突然スライが帰ってきました。グラミー賞の授賞式というタイミングは目立ちたがりのスライにとっては絶好の舞台だったでしょう。内密に企画された復帰劇でしたが実は綿密に準備されていたようです。スライは今度こそ『帰って来た』のでしょうか。
ファンクとロックの融合、人種の垣根を越えた理想、最高の魅力を持ったシンガー、ソングライター、ミュージック界の宝石で現代まで続くパイオニアの一人、スライストーンの復帰。最高じゃないですか。

その後も初の来日、ワールドツアーなど精力的?に活動を続けていくように思えました。
でも、その実は予定していた曲を演奏しきらないうちにステージから消えたり、突然違う曲を歌い出したり、分裂したままのバンドがそれぞれで活動していたり、スライが昔と同じように活動をしている訳ではありませんでした。

 

それでも僕はスライがブルーノートで演奏をするときに朝7時からブルーノートに行ってなるべく良い番号の整理券をもらおうと並んだ事があります。その日のライブはルーファスがメイン、これも70年代から活動をし続けているファンクレジェンド、スライは後半に登場するとの事でした。
僕の前に並んでいた人は朝4時からいたそうです。そして昼前まで僕ら以外は誰もきませんでした。昼前に来ても余裕だったじゃん!!
でもそういう事ではありません。僕はスライを、あのスライストーンを目の前で見られるなら朝一で出かけて(確か真冬でめちゃくちゃ寒かった)整理券をもらうくらい朝飯前だったのです。
ちなみに僕の前の人はルーファスの大ファンで、スライはおまけなんだけどやっぱ一番良い席で見たいよね、という感じでした。筋金入り。これには感服でした。

僕はルーファスの曲は一曲も知らないし一緒に行った友達もルーファスの事なんかちょっとも興味は無いのですが、それでもスライが僕らの目の前にきてくれるまで待ちました。そしてその時が来ました。最高のベースライン、「一緒にいたいなら」が始まってルーファスのトニーがスライを呼び込みます。

後方から現れたスライはスパンコールのキラキラした衣装。背骨も首の骨も曲がりきった、長期にわたってクスリをやり続けた人間の形でした。両肩を支えられてヨロヨロとステージに上がったスライ、僕のもう目の前に変わり果てたスライがいます。これほど感動的な体験は、この時とポールマッカートニーのライブを最前列で見られた時だけです。

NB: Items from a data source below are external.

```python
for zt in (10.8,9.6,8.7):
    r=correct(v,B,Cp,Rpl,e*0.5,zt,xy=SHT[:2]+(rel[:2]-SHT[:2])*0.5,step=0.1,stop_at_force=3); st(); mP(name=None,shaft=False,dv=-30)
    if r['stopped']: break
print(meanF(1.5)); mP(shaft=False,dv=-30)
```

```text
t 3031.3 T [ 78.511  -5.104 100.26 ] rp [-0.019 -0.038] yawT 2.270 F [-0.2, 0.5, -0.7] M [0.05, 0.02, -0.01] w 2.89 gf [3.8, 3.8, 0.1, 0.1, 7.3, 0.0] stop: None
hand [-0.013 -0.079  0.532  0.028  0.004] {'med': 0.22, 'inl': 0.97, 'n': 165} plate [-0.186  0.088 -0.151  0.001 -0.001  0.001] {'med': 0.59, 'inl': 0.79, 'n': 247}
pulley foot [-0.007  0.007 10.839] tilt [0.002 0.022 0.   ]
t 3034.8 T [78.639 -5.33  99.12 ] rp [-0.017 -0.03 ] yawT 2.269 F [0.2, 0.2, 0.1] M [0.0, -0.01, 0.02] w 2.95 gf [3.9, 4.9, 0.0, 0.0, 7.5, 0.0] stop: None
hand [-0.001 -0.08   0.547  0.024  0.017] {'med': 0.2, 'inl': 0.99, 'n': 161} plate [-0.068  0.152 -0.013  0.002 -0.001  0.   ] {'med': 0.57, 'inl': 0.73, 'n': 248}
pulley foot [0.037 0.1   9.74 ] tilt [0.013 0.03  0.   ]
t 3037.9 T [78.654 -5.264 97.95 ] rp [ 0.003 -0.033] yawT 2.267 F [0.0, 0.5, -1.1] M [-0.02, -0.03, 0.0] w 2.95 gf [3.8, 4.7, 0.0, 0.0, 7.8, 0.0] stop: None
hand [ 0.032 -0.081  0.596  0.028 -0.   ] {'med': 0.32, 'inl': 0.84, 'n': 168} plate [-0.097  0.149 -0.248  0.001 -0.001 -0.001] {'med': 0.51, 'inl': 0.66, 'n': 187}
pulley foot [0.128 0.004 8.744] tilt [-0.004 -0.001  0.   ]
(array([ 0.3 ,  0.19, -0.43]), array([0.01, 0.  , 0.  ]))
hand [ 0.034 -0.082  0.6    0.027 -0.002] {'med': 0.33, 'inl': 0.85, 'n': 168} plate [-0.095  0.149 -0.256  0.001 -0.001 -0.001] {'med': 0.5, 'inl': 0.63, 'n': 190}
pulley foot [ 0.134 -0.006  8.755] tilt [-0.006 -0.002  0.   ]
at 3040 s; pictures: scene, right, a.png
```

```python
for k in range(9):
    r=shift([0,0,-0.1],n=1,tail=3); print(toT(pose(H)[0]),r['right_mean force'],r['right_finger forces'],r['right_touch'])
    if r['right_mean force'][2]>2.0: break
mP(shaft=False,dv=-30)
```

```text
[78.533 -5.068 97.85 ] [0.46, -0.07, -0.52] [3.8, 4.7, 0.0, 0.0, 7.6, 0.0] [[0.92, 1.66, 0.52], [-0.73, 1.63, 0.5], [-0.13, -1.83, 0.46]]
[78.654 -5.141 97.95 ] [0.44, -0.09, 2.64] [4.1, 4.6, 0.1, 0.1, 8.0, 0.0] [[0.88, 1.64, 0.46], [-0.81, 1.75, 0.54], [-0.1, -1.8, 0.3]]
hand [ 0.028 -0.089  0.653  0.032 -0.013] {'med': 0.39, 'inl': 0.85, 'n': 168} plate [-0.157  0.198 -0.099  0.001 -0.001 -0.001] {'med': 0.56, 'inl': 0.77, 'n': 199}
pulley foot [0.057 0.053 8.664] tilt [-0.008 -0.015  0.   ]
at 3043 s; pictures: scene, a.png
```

スライは三曲だけ演奏し、客席を練り歩いて(その時スライの体にタッチしました)そのまま帰っていきました。アンコールはルーファスのみのステージ、1時間半程のライブでスライがいたのは20分程度だったのではないでしょうか。

僕のようなファンは、しかも日本でスライを20分でも見られた事で、ほとんど霊体験みたいな感じなのですが、普通に考えたら「金返せ!」ものだと思います。

 

その後もスライはファンカデリックのジョージ・クリントンと一緒にやったり、ルーファスと一緒にやったりしていました。でも聞こえてくる噂は、まともに歌えもしないスライが気まぐれに曲を変えたりやめたりして、戸惑う滑稽なバンドとかつてのレジェンド、みたいなものです。